In another country and another time, years ago, a group of ex-pats hosted a Halloween party in their large home, adult party at one end of the house, kids’ party at the other end. One of the adult guests, having made a head start on liquid refreshment before arriving at the party, ended up going in the wrong entrance. She’d painted dark circles under her eyes, stuck a fake moustache on her upper lip, crammed her hair under a fedora and wrapped herself in a belted trench coat. I had just come into the kids’ room with the hostess, the two of us carrying the big washtub full of water in which the children were to bob for slices of tropical fruit, apples being unavailable in that part of the world.
I thought the trench coat was to suggest the guest was costumed as a spy but no, it was a flasher, and as she whipped open her coat a huge plastic penis rose from the open fly of a garish pair of boxer shorts, activated, we were to later discover, by a string going up the sleeve of the coat. There was a sudden hush in the room and then many things happened at once.
The horrified hostess released her handle of the washtub and her side hit the floor, the contents forming a small tidal wave that crashed over the group of children before flooding the tiles with water and slippery fruit. The woman, realizing she’d made her grand entrance in the wrong entrance and turning to beat a hasty retreat, slipped on a piece of the floating fruit and fell, coat still opened and penis still waving. She began to bleed copiously from the nose, the moustache sliding over her chin. I had maintained a grip on my washtub handle a few seconds longer than had my co-carrier so it was my foot that took the impact when the whole tub came down, thankfully somewhat lightened by being emptied but still weighty enough to cause me to shriek with pain, a banshee-like wail that was a suitable accompaniment to the howls and sobs of a dozen badly frightened, soaking wet children.
The incident resulted in most of the guests gathering up their traumatized offspring and going home, leaving a few of us to comfort the flasher and help our downcast hosts drink the punch.
Another party, another time and place, with a couple I knew who were attempting to navigate their way through a tricky patch in their 10-year marriage. Bruce had decided to break with their long tradition of attending the community dance held every year to celebrate Halloween.

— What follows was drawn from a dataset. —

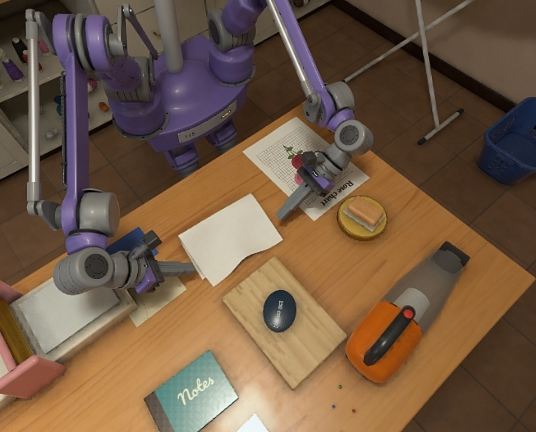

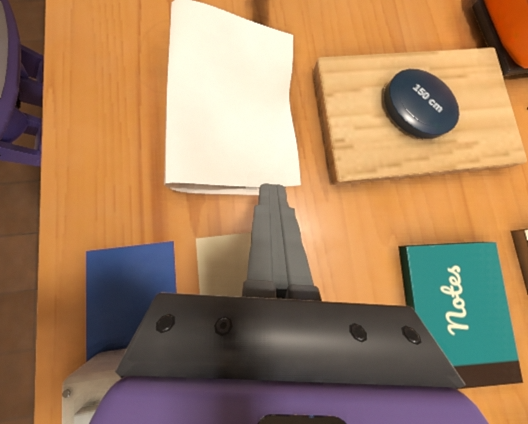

Jane, who with her band, was providing the music for the event, had not missed this party for a decade and was not about to mourn his absence.
Apparently as soon as Jane had left, Bruce had the brilliant idea of diverting himself from the worry of his marital woes by dropping acid, something he had not done for a long time. He soon felt rather wonderful, and experienced a powerful feeling of renewed love and passion for his wife, a feeling he felt compelled to share with her immediately. He jumped in his truck and headed for the hall where the dance was being held and this would have been a romantic and probably wonderful story except for one critical thing; he forgot it was Halloween.
Now this community loved its Halloween, and this dance was famous for the innovative and marvellous costumes people created and wore on the magical and mystical evening. Among the many dazzling ensembles attending this particular evening were two chickens. Not real chickens, of course, but painstakingly made, startling realistic chicken costumes.
For some reason that was never traced or verified, the guys in the chicken costumes got into an argument. The confrontation escalated and was taken outdoors where it became a rolling around in the grass, half-wrestling, half-boxing, wholly drunken fight with a couple of aliens, a gorilla, and an Indian princess looking on.
And this was the scene that confronted Bruce when, in a highly altered state of consciousness, he parked his truck and walked to the front of the hall.
Jane later reported she heard his screams over the sound of the music; we all did, but she was the only one who recognized them as belonging to Bruce. It took all five members of the band to talk him off the roof of the hall. The marriage survived.
Finally, there was the Halloween party attended by forty elaborately costumed people; elaborate because the host would not allow entrance to invited guests if they were not elaborately costumed. Everyone asked to this annual event knew of this and were more than happy to meet the attirement requirement; it was said to be the best of the many Halloween parties held in the city and invitations were prized.
Like many guests too busy or too lacking in creativity, I had rented my costume; I was a Cadillac car, complete with steering wheel, grill, headlights that could be turned on and a trunk with a lid that lifted to reveal a spare tire. Many hours later, fellow guests said I ought to have been a certain sort of municipal truck; it would have been appropriate, as things turned out.
Our hosts had a large deck which accommodated those who smoked and those who wanted fresh and cool air after dancing. A small fire burned in what looked like an old hubcap on one corner of the deck. Later, it was found to be that little fire was what made the big fire; the one that burned the entire house down while 40 people stood in the street in the wee hours of the morning, providing newspapers and the local TV station with some startling and unusual photos. The clearest and best of those was the one of the hostess in a tutu and the host, with a rabbit’s head under his arm talking to the media folk about the cleansing nature of fire and how they would rebuild in time for next Halloween.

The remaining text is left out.